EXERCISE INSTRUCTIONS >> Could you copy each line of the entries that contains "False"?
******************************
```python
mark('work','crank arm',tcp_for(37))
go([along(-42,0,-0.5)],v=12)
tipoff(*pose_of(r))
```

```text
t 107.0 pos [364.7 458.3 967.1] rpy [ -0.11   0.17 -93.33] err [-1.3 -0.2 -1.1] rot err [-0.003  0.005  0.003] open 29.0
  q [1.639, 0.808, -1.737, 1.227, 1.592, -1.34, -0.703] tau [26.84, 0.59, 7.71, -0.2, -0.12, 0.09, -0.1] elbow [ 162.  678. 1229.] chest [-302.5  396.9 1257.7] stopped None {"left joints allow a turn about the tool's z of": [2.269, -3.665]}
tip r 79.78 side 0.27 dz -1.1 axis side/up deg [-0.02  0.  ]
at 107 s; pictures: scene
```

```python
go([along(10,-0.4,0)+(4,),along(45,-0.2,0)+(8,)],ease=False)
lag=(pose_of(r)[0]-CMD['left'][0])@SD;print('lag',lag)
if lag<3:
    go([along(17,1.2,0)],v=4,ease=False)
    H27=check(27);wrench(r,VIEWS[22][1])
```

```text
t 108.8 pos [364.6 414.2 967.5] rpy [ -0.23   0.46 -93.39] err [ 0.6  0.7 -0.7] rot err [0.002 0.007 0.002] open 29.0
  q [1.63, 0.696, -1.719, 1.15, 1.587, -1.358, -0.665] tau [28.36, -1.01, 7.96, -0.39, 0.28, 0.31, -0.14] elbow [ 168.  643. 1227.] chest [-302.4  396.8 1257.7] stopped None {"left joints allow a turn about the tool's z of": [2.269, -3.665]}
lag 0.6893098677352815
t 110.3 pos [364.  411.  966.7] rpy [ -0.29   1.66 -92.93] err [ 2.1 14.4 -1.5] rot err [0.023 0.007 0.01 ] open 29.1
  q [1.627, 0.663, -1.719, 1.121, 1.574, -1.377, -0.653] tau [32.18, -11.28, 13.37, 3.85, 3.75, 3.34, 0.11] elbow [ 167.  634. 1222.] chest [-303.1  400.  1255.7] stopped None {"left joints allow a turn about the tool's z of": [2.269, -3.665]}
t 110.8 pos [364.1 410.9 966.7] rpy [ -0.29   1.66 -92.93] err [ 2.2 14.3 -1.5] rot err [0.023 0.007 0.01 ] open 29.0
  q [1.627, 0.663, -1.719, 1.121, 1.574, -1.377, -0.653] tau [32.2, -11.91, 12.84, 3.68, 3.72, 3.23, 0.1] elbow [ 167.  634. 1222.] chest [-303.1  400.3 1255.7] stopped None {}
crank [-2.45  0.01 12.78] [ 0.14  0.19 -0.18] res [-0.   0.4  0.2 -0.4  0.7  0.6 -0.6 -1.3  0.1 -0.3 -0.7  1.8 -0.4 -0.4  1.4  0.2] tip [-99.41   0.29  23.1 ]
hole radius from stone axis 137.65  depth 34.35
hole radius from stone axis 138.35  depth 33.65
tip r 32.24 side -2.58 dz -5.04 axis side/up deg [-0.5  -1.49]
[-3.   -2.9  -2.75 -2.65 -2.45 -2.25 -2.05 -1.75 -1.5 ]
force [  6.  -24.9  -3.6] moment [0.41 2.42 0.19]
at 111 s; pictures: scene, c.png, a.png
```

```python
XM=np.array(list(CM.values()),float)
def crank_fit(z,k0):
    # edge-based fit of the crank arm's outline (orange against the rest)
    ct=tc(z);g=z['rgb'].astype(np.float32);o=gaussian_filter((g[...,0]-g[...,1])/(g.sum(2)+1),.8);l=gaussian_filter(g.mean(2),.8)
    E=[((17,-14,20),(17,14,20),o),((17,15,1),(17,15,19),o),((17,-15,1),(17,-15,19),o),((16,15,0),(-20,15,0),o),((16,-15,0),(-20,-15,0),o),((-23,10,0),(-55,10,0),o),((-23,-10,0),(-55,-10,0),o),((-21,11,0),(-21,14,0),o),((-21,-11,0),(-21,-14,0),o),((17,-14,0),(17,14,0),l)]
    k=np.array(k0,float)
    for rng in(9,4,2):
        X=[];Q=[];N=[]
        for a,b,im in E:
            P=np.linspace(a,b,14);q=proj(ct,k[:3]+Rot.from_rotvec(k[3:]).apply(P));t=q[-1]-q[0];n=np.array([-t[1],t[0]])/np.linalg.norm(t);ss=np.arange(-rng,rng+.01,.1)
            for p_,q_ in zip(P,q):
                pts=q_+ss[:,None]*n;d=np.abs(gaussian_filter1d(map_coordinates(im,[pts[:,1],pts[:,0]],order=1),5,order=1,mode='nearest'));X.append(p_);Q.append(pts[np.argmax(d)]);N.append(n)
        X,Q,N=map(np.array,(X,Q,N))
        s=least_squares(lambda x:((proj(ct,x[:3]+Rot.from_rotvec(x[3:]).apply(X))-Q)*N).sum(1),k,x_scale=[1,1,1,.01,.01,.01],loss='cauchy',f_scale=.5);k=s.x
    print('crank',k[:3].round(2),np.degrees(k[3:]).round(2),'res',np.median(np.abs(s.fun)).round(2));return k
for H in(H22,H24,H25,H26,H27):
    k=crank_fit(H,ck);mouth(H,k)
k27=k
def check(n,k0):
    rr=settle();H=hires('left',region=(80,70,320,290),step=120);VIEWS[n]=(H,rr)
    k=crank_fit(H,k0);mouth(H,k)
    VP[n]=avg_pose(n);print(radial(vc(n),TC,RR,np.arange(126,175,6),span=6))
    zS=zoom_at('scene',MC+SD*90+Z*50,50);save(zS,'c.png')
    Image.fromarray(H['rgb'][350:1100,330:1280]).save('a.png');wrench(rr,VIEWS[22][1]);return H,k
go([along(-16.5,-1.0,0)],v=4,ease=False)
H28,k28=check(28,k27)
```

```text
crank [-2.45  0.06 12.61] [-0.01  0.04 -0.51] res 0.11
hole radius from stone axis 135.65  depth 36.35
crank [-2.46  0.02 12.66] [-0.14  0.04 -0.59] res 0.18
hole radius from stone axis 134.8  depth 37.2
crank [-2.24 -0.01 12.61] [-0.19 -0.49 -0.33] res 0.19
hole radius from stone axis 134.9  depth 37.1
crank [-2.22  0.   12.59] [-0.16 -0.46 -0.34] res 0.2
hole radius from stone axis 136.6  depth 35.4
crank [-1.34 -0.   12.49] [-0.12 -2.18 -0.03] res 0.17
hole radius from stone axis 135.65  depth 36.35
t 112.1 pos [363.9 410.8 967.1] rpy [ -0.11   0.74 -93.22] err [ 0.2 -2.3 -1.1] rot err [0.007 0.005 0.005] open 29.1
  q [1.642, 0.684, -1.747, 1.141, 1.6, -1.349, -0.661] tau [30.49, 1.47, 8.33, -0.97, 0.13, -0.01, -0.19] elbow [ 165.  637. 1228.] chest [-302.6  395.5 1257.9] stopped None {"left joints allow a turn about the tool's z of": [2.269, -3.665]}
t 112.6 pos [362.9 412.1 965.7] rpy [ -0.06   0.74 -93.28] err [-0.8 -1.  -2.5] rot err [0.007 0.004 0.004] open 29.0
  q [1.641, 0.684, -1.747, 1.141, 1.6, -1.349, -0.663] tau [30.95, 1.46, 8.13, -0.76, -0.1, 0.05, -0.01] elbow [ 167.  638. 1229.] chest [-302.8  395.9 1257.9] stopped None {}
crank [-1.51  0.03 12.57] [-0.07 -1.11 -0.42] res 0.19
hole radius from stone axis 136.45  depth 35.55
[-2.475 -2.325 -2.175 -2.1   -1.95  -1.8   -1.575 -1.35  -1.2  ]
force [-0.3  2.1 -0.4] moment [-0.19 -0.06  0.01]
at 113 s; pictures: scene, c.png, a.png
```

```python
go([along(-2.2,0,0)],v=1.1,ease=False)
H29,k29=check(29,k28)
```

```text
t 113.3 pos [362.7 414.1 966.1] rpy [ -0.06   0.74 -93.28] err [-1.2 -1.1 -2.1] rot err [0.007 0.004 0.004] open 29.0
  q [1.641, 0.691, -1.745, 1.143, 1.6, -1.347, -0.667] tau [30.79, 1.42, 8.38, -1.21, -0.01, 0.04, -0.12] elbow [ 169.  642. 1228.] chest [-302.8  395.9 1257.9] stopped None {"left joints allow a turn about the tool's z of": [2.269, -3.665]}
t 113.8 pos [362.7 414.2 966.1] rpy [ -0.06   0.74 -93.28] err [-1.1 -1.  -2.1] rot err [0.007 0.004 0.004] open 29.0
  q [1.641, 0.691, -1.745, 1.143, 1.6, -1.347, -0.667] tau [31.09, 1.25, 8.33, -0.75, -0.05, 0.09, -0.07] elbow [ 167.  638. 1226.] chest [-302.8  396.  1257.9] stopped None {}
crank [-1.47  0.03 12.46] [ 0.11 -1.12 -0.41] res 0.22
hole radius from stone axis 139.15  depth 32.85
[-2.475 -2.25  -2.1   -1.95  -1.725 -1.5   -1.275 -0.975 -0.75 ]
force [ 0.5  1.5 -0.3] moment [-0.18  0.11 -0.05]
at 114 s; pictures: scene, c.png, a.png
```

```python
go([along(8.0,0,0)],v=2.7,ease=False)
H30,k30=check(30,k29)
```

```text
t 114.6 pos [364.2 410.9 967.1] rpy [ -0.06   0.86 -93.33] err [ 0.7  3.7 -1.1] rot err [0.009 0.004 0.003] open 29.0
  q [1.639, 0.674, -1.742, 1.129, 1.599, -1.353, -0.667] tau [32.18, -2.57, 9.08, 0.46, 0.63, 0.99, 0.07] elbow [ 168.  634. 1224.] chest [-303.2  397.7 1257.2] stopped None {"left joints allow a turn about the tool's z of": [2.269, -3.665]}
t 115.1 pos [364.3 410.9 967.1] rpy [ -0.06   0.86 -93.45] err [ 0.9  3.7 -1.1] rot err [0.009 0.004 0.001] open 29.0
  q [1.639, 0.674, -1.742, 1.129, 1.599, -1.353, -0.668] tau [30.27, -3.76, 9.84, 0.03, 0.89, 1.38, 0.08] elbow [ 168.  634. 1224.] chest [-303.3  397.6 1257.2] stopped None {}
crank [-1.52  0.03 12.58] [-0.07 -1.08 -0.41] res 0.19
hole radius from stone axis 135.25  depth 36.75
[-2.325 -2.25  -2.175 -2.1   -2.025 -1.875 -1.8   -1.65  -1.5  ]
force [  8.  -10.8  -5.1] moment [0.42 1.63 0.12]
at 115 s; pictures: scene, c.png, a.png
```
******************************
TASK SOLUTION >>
go([along(10,-0.4,0)+(4,),along(45,-0.2,0)+(8,)],ease=False)
    go([along(17,1.2,0)],v=4,ease=False)
go([along(-16.5,-1.0,0)],v=4,ease=False)
go([along(-2.2,0,0)],v=1.1,ease=False)
go([along(8.0,0,0)],v=2.7,ease=False)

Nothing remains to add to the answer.